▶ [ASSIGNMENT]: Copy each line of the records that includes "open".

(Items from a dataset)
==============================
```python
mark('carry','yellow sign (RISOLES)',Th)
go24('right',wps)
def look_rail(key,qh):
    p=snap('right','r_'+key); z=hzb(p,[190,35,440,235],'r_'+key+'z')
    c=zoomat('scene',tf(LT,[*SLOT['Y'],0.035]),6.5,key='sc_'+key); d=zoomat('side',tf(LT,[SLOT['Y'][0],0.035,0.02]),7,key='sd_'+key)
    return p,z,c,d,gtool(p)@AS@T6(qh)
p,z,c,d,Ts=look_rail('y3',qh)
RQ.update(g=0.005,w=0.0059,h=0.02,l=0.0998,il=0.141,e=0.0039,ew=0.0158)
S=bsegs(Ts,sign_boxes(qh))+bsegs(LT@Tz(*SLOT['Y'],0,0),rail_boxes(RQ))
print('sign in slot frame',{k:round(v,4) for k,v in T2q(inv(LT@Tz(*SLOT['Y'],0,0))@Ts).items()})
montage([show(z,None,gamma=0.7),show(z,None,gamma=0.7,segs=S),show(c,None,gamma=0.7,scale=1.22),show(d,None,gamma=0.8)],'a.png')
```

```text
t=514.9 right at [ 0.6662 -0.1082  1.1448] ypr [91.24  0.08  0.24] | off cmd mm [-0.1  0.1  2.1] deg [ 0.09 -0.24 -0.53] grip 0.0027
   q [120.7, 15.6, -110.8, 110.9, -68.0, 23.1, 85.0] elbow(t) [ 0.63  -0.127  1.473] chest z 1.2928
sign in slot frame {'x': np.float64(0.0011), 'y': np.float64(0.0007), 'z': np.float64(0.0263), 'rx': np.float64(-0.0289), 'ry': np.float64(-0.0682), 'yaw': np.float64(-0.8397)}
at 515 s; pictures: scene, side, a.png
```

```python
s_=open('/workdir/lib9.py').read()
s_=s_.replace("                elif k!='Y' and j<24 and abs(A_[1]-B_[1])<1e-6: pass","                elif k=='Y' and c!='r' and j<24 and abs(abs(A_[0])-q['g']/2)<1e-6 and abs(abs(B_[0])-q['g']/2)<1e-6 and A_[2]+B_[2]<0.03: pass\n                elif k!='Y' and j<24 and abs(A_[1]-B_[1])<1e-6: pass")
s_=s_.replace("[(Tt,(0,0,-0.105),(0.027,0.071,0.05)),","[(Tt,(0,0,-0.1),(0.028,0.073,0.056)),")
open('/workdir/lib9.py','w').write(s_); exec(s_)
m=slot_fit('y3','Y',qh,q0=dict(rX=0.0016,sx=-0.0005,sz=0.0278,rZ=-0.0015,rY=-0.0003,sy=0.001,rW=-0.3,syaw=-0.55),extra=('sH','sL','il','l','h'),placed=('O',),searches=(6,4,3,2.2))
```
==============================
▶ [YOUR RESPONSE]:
s_=open('/workdir/lib9.py').read()
open('/workdir/lib9.py','w').write(s_); exec(s_)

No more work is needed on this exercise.